当我不再跟乔瓦娜一起出门时,她感到自己最终摆脱了危险。比所有其他人都更危险的敌人,就是那一位!小学女教师,尽管很有学问,特别贪读小说,也自认为不是一个米兰大出版商的女儿的对手。她的失宠(这一次,我母亲的感觉实际上错了,她还以为我是主动跟那姑娘决裂的呢)得到了一声解脱般的叹息的致意。更何况,她还自豪地对自己说,B家族的一个姑娘,被她的儿子为她的荣耀而献祭在一个高高的祭坛上,这事情本身就具有一种特别神奇的性质。

不过,只要在她看来,我的婚姻仍是一种叛逆和一种背弃,她就得艰难地忍受老而无后。

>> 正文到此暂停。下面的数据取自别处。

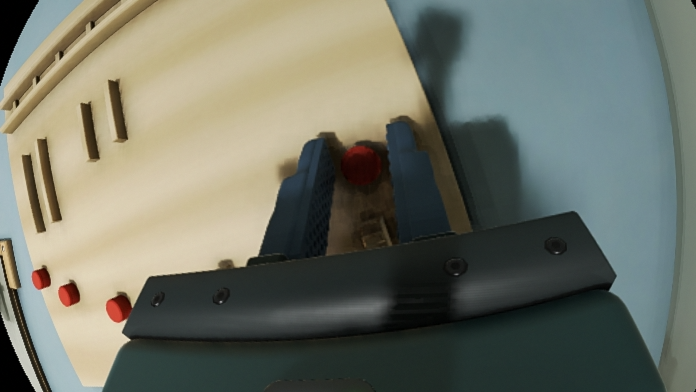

她拒绝看到我已经长大,但心中却很清楚,总有一天我会远远地离开她,总有一天她会失去我,她唯一的希冀就是自己当上祖母,想象自己正在为新生的婴儿裹襁褓,宠爱他。怀中抱上一个小娃娃后,她将重新开始往昔的美妙经历,就像我当年完全属于她时那样。

一方面是嫉妒的欲望,要让我远离其他女人,另一方面,则是迫切的需要,要把她的柔情继续浇注在一个新的后代身上,如何调和这两者?天命早就解决了这个矛盾,给了她两个儿子,其中一个摆脱了女人的狡诈,会永远留在她的跟前,而另一个,作为儿子虽不那么珍贵,但作为家族繁衍者却不可或缺,他将提供孙儿孙女。正因如此,我根本就不打算让基多皈依于我的趣味,相反,却刻意不让他受到任何其他诱惑,以免他脱离走向未来婚姻生活的道路,而对妈妈的幸福来说,这?家庭生活的未来是那么的必要。

然而,我弟弟在一次短暂的佛罗伦萨之游回来后,对我讲了一段具有足够说服力的经历,他的天真没有看出其中的恶意。当时,在塞尼奥里小广场上,他靠着雄伟的雕塑《大卫》的基座,吃着一个三明治。一个男人从自行车上下来,接着便也靠着雕塑席地坐在他旁边,从他鬓角上依然长满头发和他微微有些臃肿的身影来看,年龄大约有三十岁,他矮壮,肌肉发达,穿一条工装裤,一件高翻领羊毛衫。“你能给我一根香烟吗?”他开门见山地问我弟弟,我弟弟觉得他的腔调很是没礼貌。“我不抽烟。”讨烟的那一个愤怒地瞪了他一眼,骑上自己的车,朝桥 那边而去。